A menina Parvana vive nesse inferno com seu pai, mãe e
irmãos. Seu pai era professor e perdera perna no conflito contra os soviéticos,
por isso se viu na condição de vender sobras do que possuía em casa, nas ruas.
Discordante do fundamentalismo Taliban, ensinou a filha a ler e a valorizar o
poder de contar histórias. Essa dissidência atrai ódio de ex-aluno Talibã, que
o denuncia. Quando o pai é preso, Parvana se vê impedida até de conseguir
comida, então, faz o que tem a seu alcance: corta os cabelos e se disfarça de
menino pra ganhar a vida e tentar libertar seu pai.

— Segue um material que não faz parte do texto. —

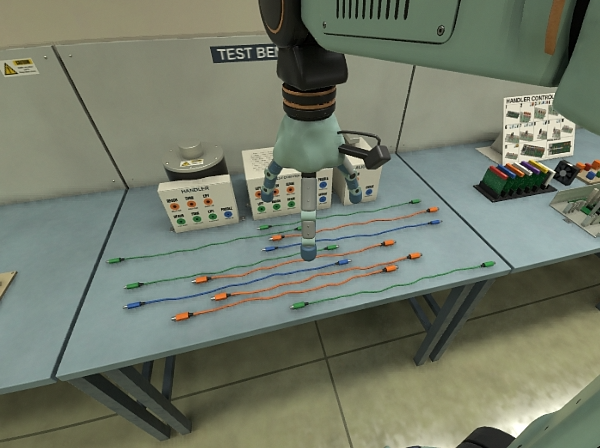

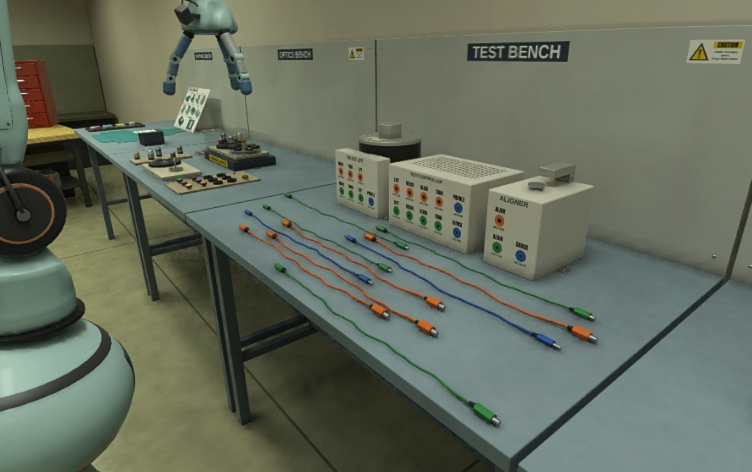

A Ganha-Pão funciona em vários níveis, porque paralela
à história “mundana” de Parvana, há um mito por ela contado aos poucos, à Mil e
Uma Noites. No final explosivo, mas modesto – Parvana não tem poder para mudar
o sistema, como mentem produções ianques – as duas histórias se unem e
complementam.
A animação é deslumbrante; luxuosa em detalhes, que vão
do colorido das roupas em Cabul, à paisagem desoladora, mas fascinante, dum
cemitério de tanques de guerra e campos minados. Tudo embalado pela excitante
trilha-sonora de Mychael e Jeff Danna, que mistura sons “árabes”, com alguma
coisa mais ocidentalizada num resultado que dá vontade de adquirir a banda
sonora por si só.
Por mais inspiradora que seja a história de resiliência
e superação de Parvana, não se deve perder de vista que se trata duma história
mais aterrorizante e triste do que qualquer filme de horror poderia imaginar.
A Ganha-Pão é sobre
infâncias roubadas, brutalizadas, onde crianças têm que tomar cuidado com
“brinquedos” encontrados na rua, porque podem ser bombas letais. Quando se
escuta o espectro do irmão de Parvana dizendo isso em tom de verso mítico,
difícil não vir um nó à garganta. Depois, quando uma criança assim vira Talibã,
pergunta-se por quê.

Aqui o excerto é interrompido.